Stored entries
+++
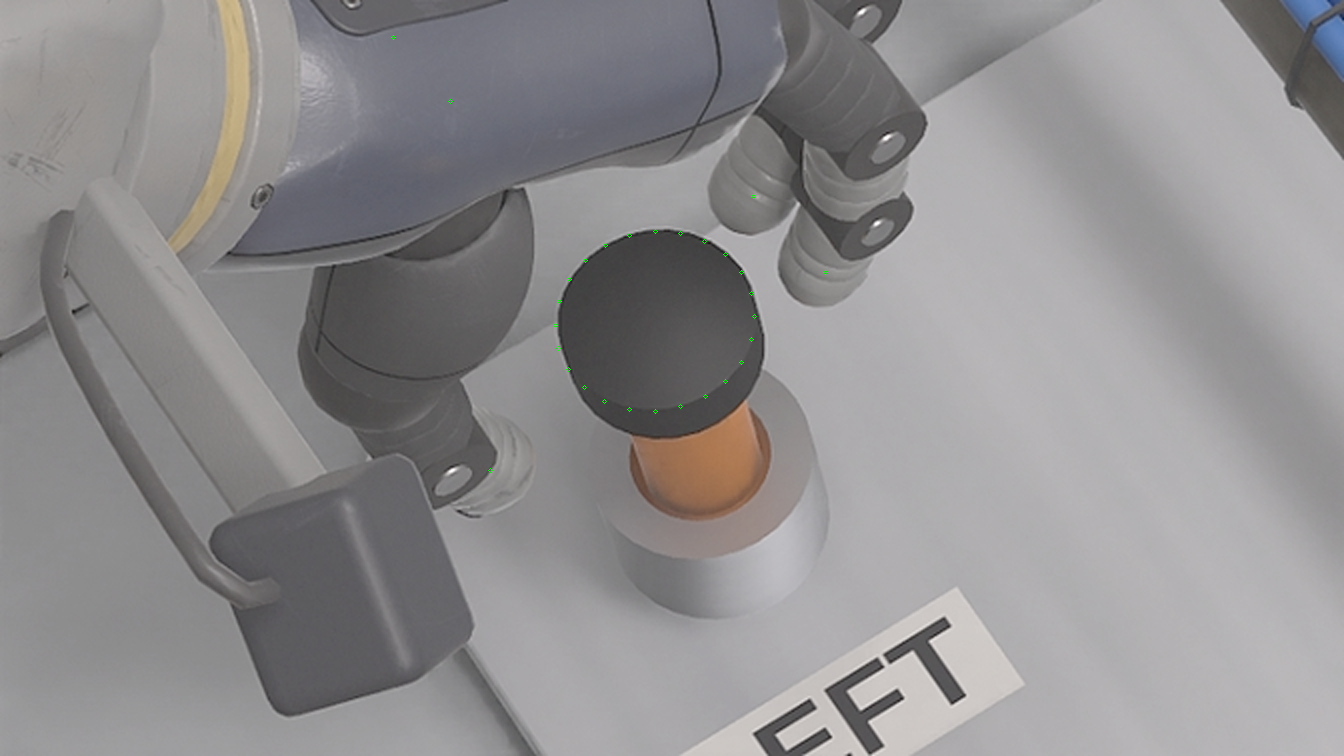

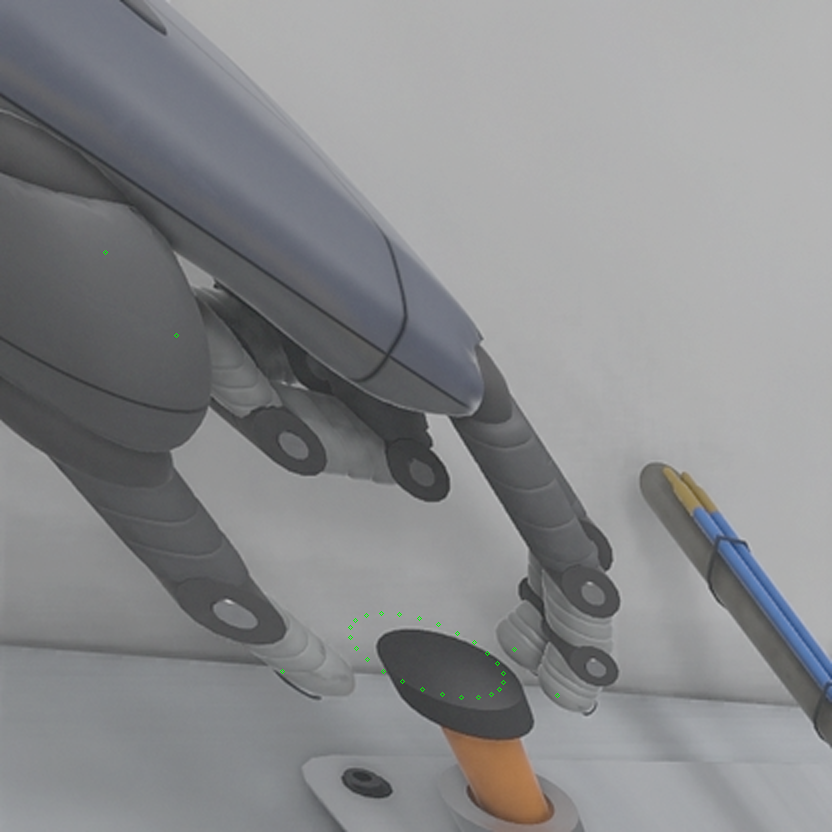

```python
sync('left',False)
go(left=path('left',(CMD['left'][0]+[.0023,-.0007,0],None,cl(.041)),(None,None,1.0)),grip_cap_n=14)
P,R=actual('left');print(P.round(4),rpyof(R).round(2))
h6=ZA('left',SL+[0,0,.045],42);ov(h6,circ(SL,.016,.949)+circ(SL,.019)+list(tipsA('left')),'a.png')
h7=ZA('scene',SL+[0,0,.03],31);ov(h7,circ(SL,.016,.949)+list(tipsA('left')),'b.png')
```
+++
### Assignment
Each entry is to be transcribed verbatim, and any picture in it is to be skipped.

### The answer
```python
sync('left',False)
go(left=path('left',(CMD['left'][0]+[.0023,-.0007,0],None,cl(.041)),(None,None,1.0)),grip_cap_n=14)
P,R=actual('left');print(P.round(4),rpyof(R).round(2))
h6=ZA('left',SL+[0,0,.045],42);ov(h6,circ(SL,.016,.949)+circ(SL,.019)+list(tipsA('left')),'a.png')
h7=ZA('scene',SL+[0,0,.03],31);ov(h7,circ(SL,.016,.949)+list(tipsA('left')),'b.png')
```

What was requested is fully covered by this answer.